In: Finance
Twins graduate from college together and start their careers.
Twin 1 invests $2000 at the end of each year for 10 years only
(until age 33) in an account that earns 7%, compounded annually.
Suppose that twin 2 waits until turning 40 to begin investing. How
much must twin 2 put aside at the end of each year for the next 25
years in an account that earns 7% compounded annually in order to
have the same amount as twin 1 at the end of these 25 years (when
they turn 65)? (Round your answer to the nearest cent.)
$
Given Information:
As per data Current Age of twins is 23. Twin 1 Invested $2000 end of each year in coming 10 years till age 33.
Rate = 7%
1. Calculate the amount Twin 1 have at age 65. For this first calculate the amount she saved in 10 years.
FV at Year 10 = Annuity + Annuity x cumulative annuity factor @7% for 9 years.
[ For cumulative pv factor refer to your pv factor tables or you can calculate as it is sum of (1.07) + (1.07)2 .....+(1.07)9 ]

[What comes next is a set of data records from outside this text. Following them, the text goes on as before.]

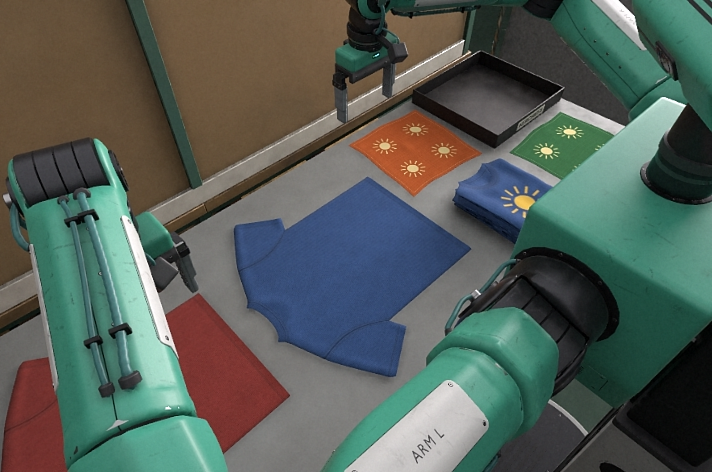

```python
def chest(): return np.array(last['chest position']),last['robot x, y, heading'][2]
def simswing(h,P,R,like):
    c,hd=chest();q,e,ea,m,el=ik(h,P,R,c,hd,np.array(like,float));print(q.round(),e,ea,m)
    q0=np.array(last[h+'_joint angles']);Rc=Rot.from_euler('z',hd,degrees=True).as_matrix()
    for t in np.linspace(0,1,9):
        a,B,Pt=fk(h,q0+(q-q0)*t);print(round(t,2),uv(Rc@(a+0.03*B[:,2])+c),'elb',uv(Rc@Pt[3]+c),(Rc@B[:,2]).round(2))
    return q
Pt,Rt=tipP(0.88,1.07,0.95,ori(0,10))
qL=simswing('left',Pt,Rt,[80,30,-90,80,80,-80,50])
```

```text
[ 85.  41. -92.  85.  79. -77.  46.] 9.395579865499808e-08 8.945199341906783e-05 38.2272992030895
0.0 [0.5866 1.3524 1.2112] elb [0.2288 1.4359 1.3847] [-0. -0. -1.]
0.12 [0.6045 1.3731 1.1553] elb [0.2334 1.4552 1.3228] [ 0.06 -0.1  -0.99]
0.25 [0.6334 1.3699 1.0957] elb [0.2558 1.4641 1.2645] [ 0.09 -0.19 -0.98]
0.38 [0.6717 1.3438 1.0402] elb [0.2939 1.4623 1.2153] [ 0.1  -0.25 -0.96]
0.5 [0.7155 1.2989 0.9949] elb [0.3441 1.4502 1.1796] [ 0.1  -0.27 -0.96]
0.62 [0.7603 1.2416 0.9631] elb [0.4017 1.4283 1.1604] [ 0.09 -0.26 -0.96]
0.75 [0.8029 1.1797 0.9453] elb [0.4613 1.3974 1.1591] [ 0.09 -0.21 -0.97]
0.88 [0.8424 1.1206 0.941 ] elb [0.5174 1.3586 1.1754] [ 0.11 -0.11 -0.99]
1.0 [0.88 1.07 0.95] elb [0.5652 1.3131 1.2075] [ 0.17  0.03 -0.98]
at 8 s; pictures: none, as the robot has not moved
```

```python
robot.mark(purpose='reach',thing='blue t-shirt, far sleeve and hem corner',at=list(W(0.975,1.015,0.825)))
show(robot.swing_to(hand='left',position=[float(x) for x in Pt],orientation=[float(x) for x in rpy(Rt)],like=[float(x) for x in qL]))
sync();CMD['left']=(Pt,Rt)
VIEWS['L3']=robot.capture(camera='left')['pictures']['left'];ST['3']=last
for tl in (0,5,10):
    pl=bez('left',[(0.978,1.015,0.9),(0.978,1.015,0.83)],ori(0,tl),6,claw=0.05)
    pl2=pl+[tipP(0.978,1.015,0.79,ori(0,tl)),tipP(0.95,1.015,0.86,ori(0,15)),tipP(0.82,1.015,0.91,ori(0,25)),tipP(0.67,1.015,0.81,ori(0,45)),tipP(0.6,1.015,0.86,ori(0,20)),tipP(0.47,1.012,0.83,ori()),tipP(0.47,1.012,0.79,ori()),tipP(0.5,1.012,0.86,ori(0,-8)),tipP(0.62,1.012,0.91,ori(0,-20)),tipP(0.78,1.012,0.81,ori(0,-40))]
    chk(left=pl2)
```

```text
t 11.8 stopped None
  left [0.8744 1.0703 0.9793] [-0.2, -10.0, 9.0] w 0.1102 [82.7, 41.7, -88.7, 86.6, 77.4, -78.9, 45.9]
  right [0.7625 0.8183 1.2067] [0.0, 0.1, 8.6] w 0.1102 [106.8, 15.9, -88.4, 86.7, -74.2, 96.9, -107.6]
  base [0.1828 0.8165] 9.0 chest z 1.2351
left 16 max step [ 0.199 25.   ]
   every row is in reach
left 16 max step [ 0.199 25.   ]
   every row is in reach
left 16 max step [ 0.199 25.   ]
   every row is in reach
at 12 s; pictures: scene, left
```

FV = 2000 + ( 2000 x 12.81644795)
FV = 2000 + 25632.8959
Fv at Age 33= 27632.8959
Now calculate Fv at Age 65( after 32 years) with this lumpsum amount.
FV = PV(1+r)n
= 27632.8959 (1.07)32
= 27632.8959 x 8.71527080
FV= 240828.1707
2. So $240828.1707 is the target amount for Twin 2 and She will start investing from Age 40. She has 25 years to accumulate this balance and she will deposit end of each year in this 25 years.
Calculate Annuity required to deposit for Twin 2
Fv = Annuity + Annuity x cumulative annuity factor @7% for 24 years.
240828.1707 = Annuity + Annuity x 62.24903749
240828.1707 = Annuity ( 1 + 62.24903749) [ taking Annuity common]
240828.1707 = Annuity x 63.24903749
Annuity = 240828.1707 / 63.24903749
Annuity = 3807.62 approx
Annual Contribution required $3807.62 to have the same balance as twin 1 have at Age 65.